Neutron-capture therapy of human cancer: in vitro results on the preparation of boron-labeled antibodies to carcinoembryonic antigen.

Abstract

Two samples of 2-phenyl-1,2-dicarba-closo-[1-3H]dodecaborane(12) were prepared by treating 1-lithio-2-phenyl-1,2-dicarba-closo-dodecarborane(12)with 3H2O (0.1 and 5.0 Ci/ml, respectively). These tritiated phenylcarborane samples were subsequently converted to corresponding samples of p-[1,2-dicarba-closo-[1-3H]dodecarboran(12)-2-yl]benzenediazonium ion ([3H]DBD) suitable for azo-coupling reactions. Reaction of the 2 tritiated diazonium ion samples with 2-napthol resulted in the formation of an azo dye (.epsilon. = 1.98 .times. 104 M-1 cm-1 at 485 nm).
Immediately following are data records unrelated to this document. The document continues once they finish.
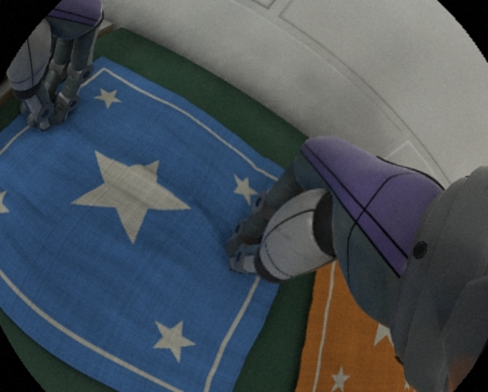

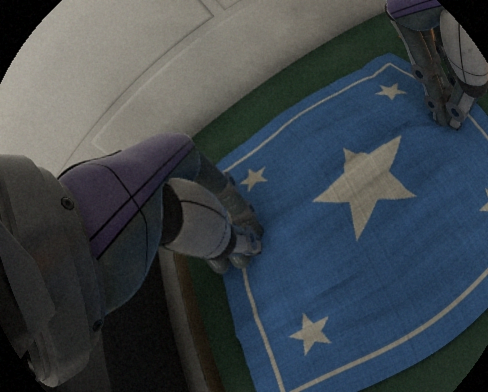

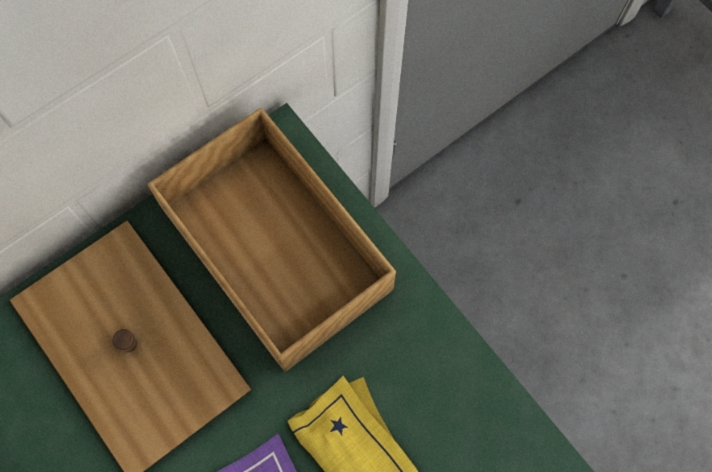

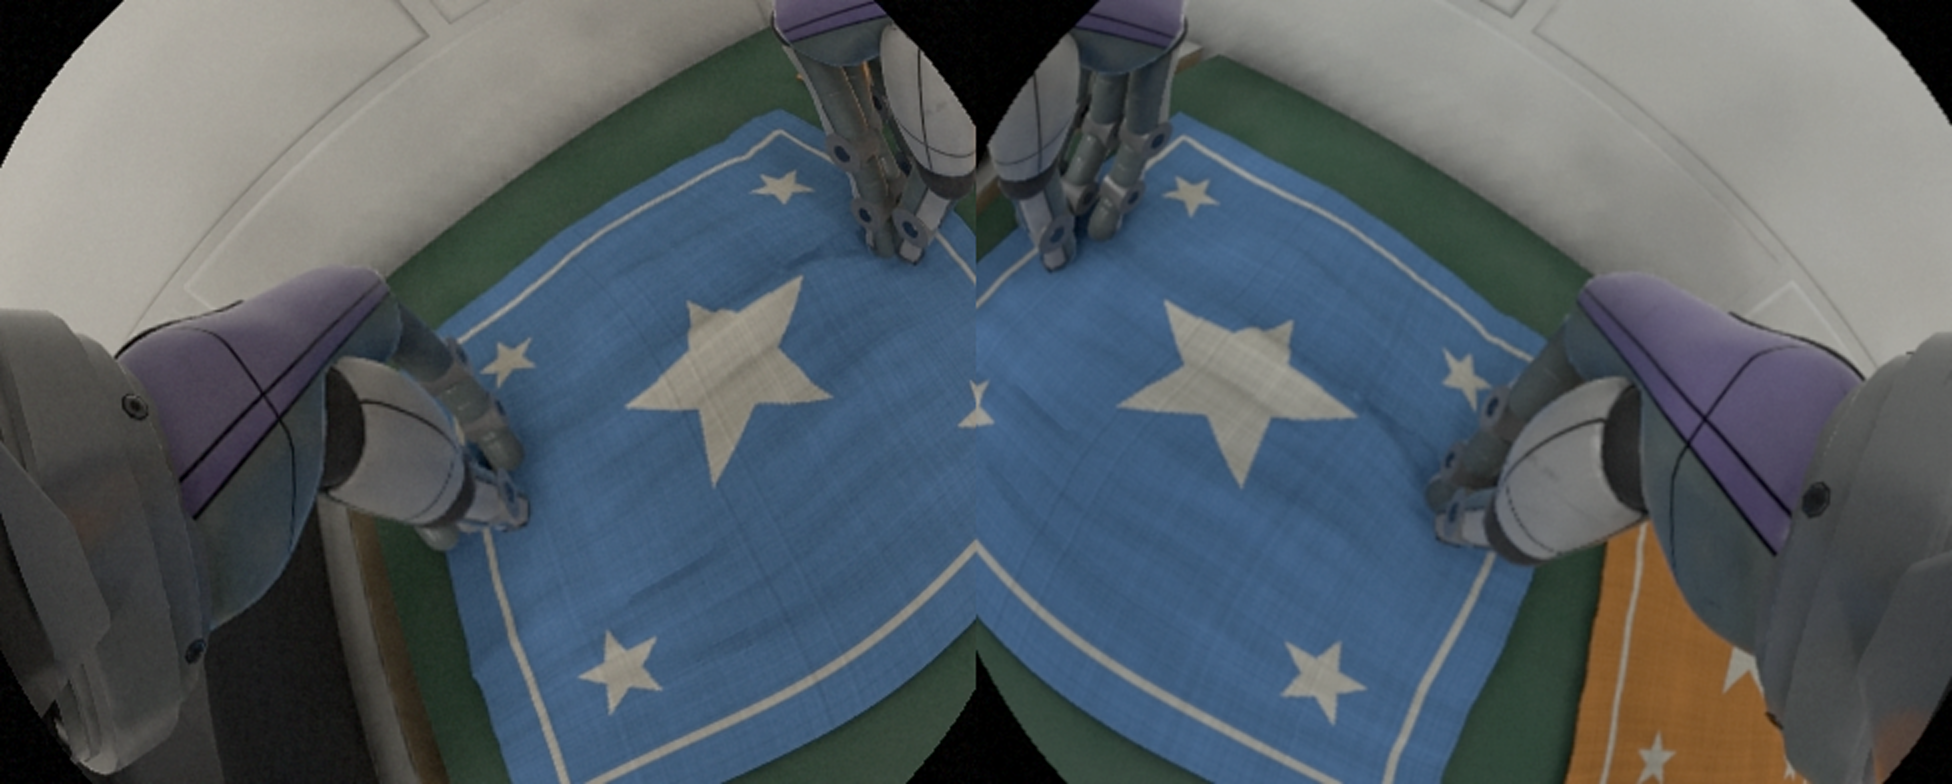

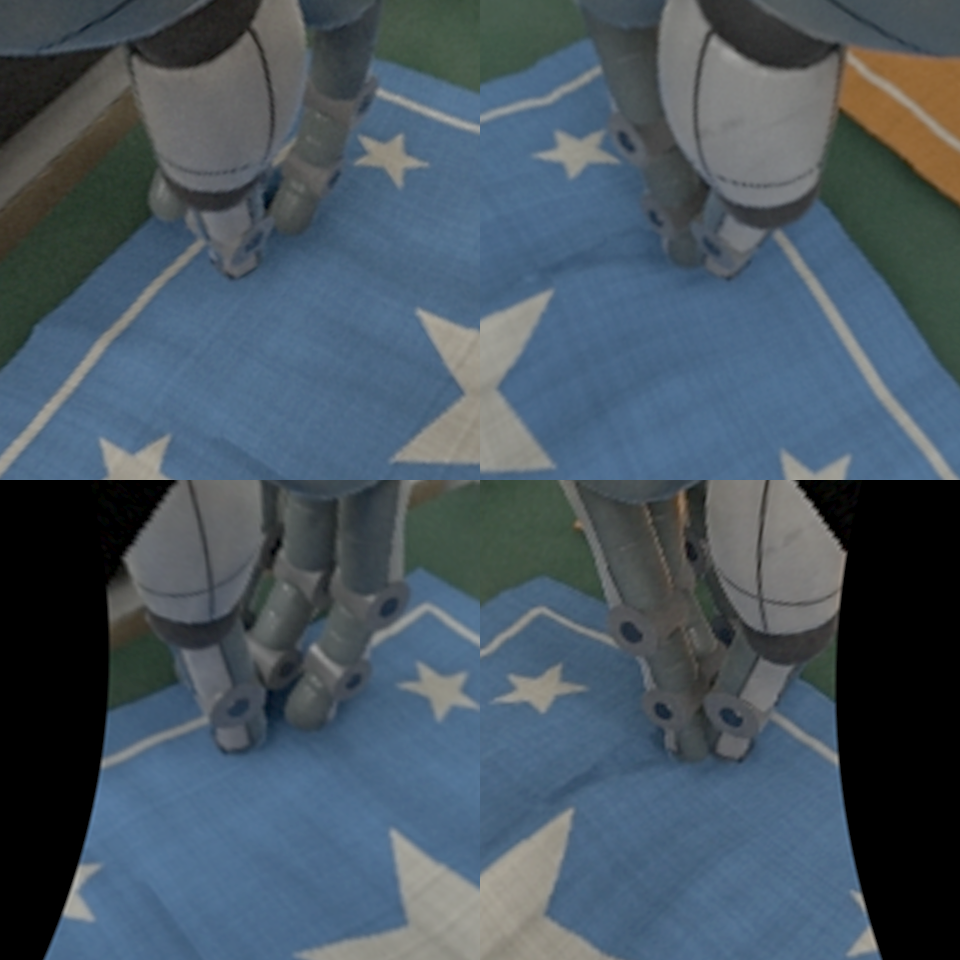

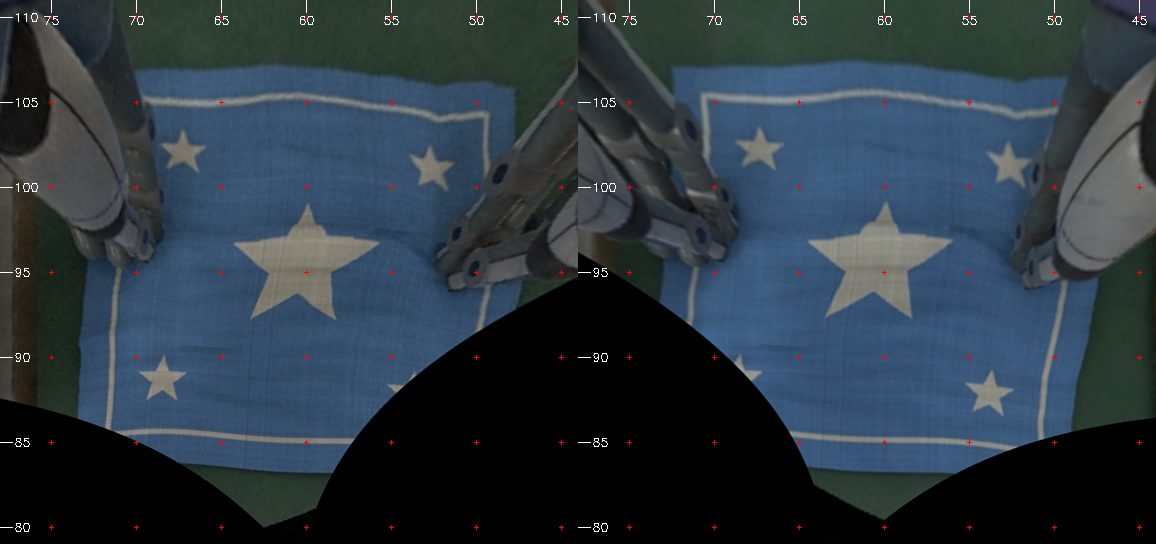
Experiments relating absorbance to 3H activity proved the 2 [3H]DBD sources to have 3.81 .times. 1011 and 2.45 .times. 1013 cpm of 3H/mol of tritiated carborane substitutent. Purified antibodies to carcinoembryonic antigen were coupled to the [3H]DBD, and after extensive dialysis, the average number of carborane moieties per antibody molecule was determined by measuring the 3H activity associated with a known protein concentration. Further examination of these tritiated carborane-labeled antibodies by affinity chromatography proved that B labeling did not destroy their immunoreactivity. Correlations of azo-coupling conditions (reactant ratios, pH) with immunoreactivity and antibody protein recovery are presented. [The potential use of B-containing compounds in cancer therapy is based on the nuclear property to 10B to absorb thermal neutrons. The disintegration products are charged particles that have a range in tissue of < 10 .mu.m, which is comparable to the diameter of an erythrocyte. Thus, the radiation dose from these particles would be confined to a single cell or its immediate neighbors. B conjugated to antitumor antibodies might be an effective means of targeting the neutron-capture therapy to cancer tissue.].